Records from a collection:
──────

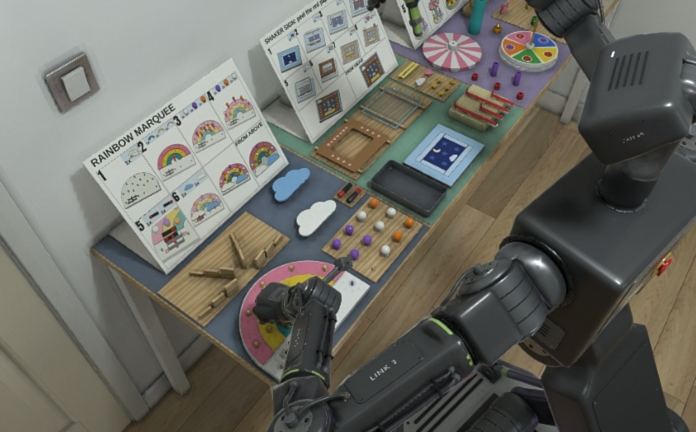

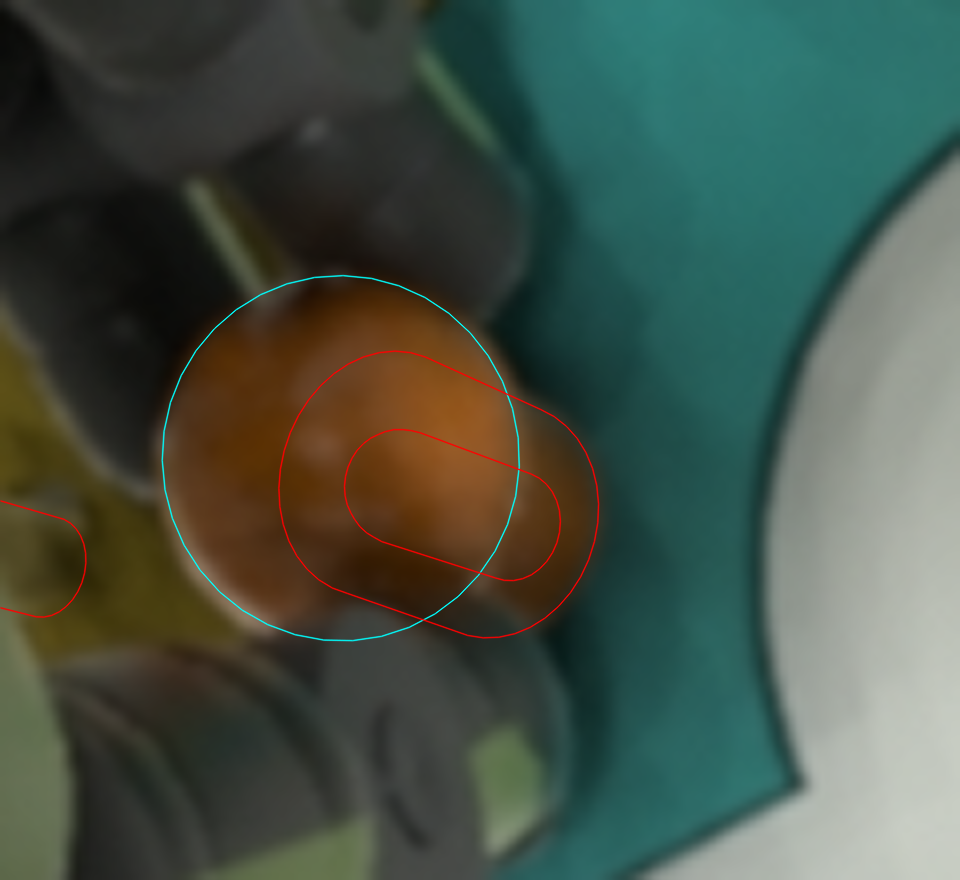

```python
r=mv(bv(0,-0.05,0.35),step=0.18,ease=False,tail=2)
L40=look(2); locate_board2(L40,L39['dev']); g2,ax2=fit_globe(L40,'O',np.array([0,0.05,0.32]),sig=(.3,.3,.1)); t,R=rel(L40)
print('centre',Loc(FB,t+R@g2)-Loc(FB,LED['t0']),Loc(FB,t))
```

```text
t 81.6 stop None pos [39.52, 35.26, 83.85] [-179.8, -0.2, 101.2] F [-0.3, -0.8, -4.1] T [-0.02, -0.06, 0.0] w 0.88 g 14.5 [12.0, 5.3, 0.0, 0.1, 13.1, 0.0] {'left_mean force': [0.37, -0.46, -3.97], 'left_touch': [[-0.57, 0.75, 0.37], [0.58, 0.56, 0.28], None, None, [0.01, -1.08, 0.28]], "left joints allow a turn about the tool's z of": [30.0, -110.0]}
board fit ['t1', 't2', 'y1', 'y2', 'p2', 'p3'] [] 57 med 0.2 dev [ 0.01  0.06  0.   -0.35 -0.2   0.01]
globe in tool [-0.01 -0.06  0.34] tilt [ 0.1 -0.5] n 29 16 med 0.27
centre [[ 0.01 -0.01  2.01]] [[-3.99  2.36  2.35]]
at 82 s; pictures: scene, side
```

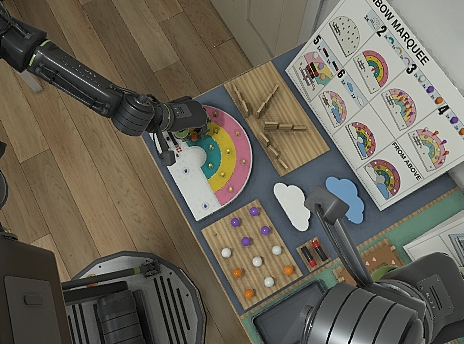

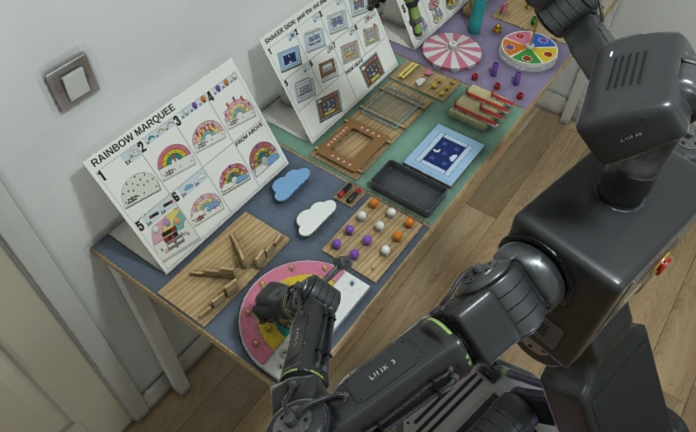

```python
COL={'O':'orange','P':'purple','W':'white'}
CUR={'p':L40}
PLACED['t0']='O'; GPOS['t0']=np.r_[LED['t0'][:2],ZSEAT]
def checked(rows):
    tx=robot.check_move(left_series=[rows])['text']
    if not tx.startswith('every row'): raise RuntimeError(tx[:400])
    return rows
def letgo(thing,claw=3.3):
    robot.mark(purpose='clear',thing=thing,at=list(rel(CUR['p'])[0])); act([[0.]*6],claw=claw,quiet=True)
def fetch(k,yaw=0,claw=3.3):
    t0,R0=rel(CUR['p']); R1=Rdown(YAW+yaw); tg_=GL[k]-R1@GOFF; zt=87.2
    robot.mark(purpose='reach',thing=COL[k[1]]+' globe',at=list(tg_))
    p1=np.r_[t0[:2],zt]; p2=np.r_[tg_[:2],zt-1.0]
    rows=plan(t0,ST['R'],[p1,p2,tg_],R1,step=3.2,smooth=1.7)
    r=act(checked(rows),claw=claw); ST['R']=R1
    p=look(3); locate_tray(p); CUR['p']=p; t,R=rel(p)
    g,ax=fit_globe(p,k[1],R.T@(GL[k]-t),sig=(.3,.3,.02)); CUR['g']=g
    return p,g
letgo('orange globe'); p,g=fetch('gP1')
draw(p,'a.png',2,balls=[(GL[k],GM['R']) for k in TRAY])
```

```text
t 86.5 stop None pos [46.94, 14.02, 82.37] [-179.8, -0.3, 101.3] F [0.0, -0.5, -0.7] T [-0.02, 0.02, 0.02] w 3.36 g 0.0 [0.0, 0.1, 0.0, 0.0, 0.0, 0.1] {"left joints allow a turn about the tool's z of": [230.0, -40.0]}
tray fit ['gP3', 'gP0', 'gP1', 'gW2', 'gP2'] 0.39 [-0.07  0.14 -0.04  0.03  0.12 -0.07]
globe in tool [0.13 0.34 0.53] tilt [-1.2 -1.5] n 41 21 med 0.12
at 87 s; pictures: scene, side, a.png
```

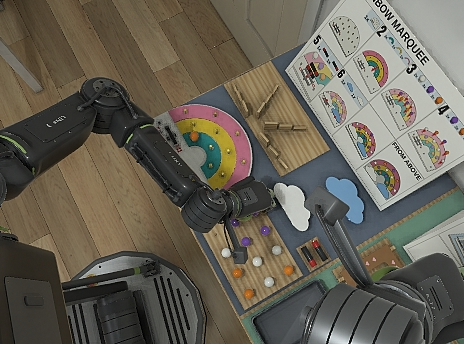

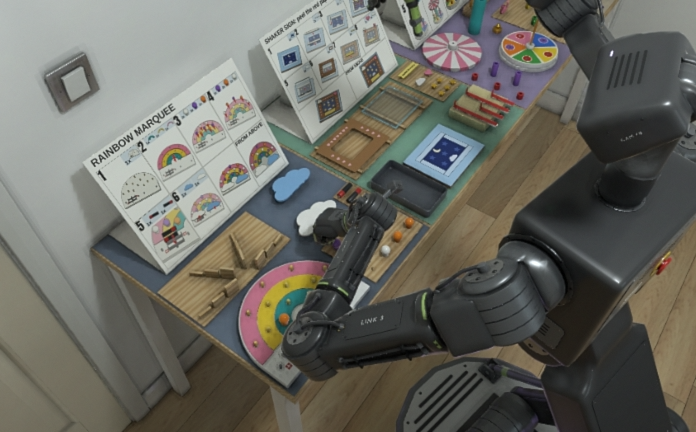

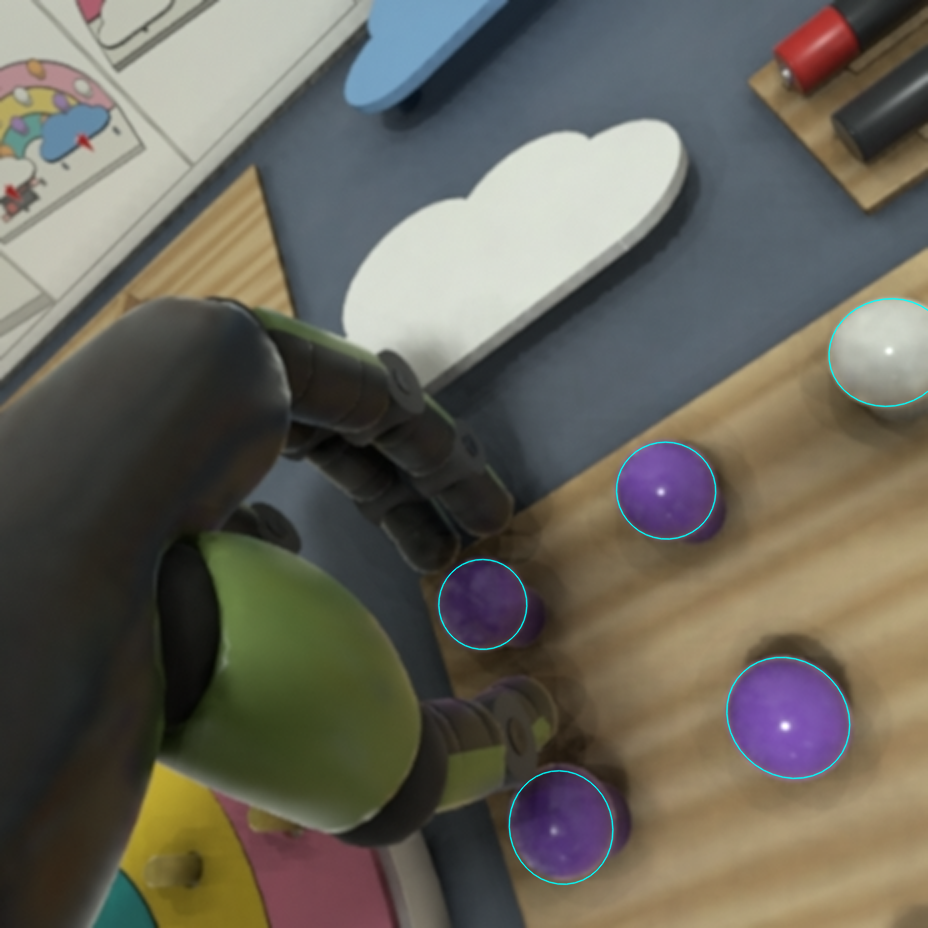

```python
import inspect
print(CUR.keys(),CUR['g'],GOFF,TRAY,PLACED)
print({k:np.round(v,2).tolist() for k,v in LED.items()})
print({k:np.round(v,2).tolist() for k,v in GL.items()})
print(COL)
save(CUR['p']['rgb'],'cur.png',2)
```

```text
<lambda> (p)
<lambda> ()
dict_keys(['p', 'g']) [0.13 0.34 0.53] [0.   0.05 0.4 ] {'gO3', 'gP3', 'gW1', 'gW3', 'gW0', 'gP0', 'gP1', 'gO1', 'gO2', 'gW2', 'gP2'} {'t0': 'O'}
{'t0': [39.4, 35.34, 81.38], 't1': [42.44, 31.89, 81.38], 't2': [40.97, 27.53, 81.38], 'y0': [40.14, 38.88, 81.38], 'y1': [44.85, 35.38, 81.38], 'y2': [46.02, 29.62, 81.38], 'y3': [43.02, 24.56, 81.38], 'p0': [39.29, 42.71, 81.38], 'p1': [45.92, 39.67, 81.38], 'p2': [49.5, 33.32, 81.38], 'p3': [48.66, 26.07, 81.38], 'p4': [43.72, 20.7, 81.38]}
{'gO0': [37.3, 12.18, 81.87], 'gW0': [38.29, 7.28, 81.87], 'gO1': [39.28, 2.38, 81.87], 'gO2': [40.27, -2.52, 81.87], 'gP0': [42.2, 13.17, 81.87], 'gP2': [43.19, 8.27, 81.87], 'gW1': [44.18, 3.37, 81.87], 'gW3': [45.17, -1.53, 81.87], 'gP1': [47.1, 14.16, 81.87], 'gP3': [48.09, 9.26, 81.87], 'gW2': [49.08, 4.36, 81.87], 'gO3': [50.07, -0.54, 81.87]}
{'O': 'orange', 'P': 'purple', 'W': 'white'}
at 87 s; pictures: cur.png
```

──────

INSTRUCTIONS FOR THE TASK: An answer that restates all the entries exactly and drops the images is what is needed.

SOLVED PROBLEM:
```python
r=mv(bv(0,-0.05,0.35),step=0.18,ease=False,tail=2)
L40=look(2); locate_board2(L40,L39['dev']); g2,ax2=fit_globe(L40,'O',np.array([0,0.05,0.32]),sig=(.3,.3,.1)); t,R=rel(L40)
print('centre',Loc(FB,t+R@g2)-Loc(FB,LED['t0']),Loc(FB,t))
```

```text
t 81.6 stop None pos [39.52, 35.26, 83.85] [-179.8, -0.2, 101.2] F [-0.3, -0.8, -4.1] T [-0.02, -0.06, 0.0] w 0.88 g 14.5 [12.0, 5.3, 0.0, 0.1, 13.1, 0.0] {'left_mean force': [0.37, -0.46, -3.97], 'left_touch': [[-0.57, 0.75, 0.37], [0.58, 0.56, 0.28], None, None, [0.01, -1.08, 0.28]], "left joints allow a turn about the tool's z of": [30.0, -110.0]}
board fit ['t1', 't2', 'y1', 'y2', 'p2', 'p3'] [] 57 med 0.2 dev [ 0.01  0.06  0.   -0.35 -0.2   0.01]
globe in tool [-0.01 -0.06  0.34] tilt [ 0.1 -0.5] n 29 16 med 0.27
centre [[ 0.01 -0.01  2.01]] [[-3.99  2.36  2.35]]
at 82 s; pictures: scene, side
```



```python
COL={'O':'orange','P':'purple','W':'white'}
CUR={'p':L40}
PLACED['t0']='O'; GPOS['t0']=np.r_[LED['t0'][:2],ZSEAT]
def checked(rows):
    tx=robot.check_move(left_series=[rows])['text']
    if not tx.startswith('every row'): raise RuntimeError(tx[:400])
    return rows
def letgo(thing,claw=3.3):
    robot.mark(purpose='clear',thing=thing,at=list(rel(CUR['p'])[0])); act([[0.]*6],claw=claw,quiet=True)
def fetch(k,yaw=0,claw=3.3):
    t0,R0=rel(CUR['p']); R1=Rdown(YAW+yaw); tg_=GL[k]-R1@GOFF; zt=87.2
    robot.mark(purpose='reach',thing=COL[k[1]]+' globe',at=list(tg_))
    p1=np.r_[t0[:2],zt]; p2=np.r_[tg_[:2],zt-1.0]
    rows=plan(t0,ST['R'],[p1,p2,tg_],R1,step=3.2,smooth=1.7)
    r=act(checked(rows),claw=claw); ST['R']=R1
    p=look(3); locate_tray(p); CUR['p']=p; t,R=rel(p)
    g,ax=fit_globe(p,k[1],R.T@(GL[k]-t),sig=(.3,.3,.02)); CUR['g']=g
    return p,g
letgo('orange globe'); p,g=fetch('gP1')
draw(p,'a.png',2,balls=[(GL[k],GM['R']) for k in TRAY])
```

```text
t 86.5 stop None pos [46.94, 14.02, 82.37] [-179.8, -0.3, 101.3] F [0.0, -0.5, -0.7] T [-0.02, 0.02, 0.02] w 3.36 g 0.0 [0.0, 0.1, 0.0, 0.0, 0.0, 0.1] {"left joints allow a turn about the tool's z of": [230.0, -40.0]}
tray fit ['gP3', 'gP0', 'gP1', 'gW2', 'gP2'] 0.39 [-0.07  0.14 -0.04  0.03  0.12 -0.07]
globe in tool [0.13 0.34 0.53] tilt [-1.2 -1.5] n 41 21 med 0.12
at 87 s; pictures: scene, side, a.png
```




```python
import inspect
print(CUR.keys(),CUR['g'],GOFF,TRAY,PLACED)
print({k:np.round(v,2).tolist() for k,v in LED.items()})
print({k:np.round(v,2).tolist() for k,v in GL.items()})
print(COL)
save(CUR['p']['rgb'],'cur.png',2)
```

```text
<lambda> (p)
<lambda> ()
dict_keys(['p', 'g']) [0.13 0.34 0.53] [0.   0.05 0.4 ] {'gO3', 'gP3', 'gW1', 'gW3', 'gW0', 'gP0', 'gP1', 'gO1', 'gO2', 'gW2', 'gP2'} {'t0': 'O'}
{'t0': [39.4, 35.34, 81.38], 't1': [42.44, 31.89, 81.38], 't2': [40.97, 27.53, 81.38], 'y0': [40.14, 38.88, 81.38], 'y1': [44.85, 35.38, 81.38], 'y2': [46.02, 29.62, 81.38], 'y3': [43.02, 24.56, 81.38], 'p0': [39.29, 42.71, 81.38], 'p1': [45.92, 39.67, 81.38], 'p2': [49.5, 33.32, 81.38], 'p3': [48.66, 26.07, 81.38], 'p4': [43.72, 20.7, 81.38]}
{'gO0': [37.3, 12.18, 81.87], 'gW0': [38.29, 7.28, 81.87], 'gO1': [39.28, 2.38, 81.87], 'gO2': [40.27, -2.52, 81.87], 'gP0': [42.2, 13.17, 81.87], 'gP2': [43.19, 8.27, 81.87], 'gW1': [44.18, 3.37, 81.87], 'gW3': [45.17, -1.53, 81.87], 'gP1': [47.1, 14.16, 81.87], 'gP3': [48.09, 9.26, 81.87], 'gW2': [49.08, 4.36, 81.87], 'gO3': [50.07, -0.54, 81.87]}
{'O': 'orange', 'P': 'purple', 'W': 'white'}
at 87 s; pictures: cur.png
```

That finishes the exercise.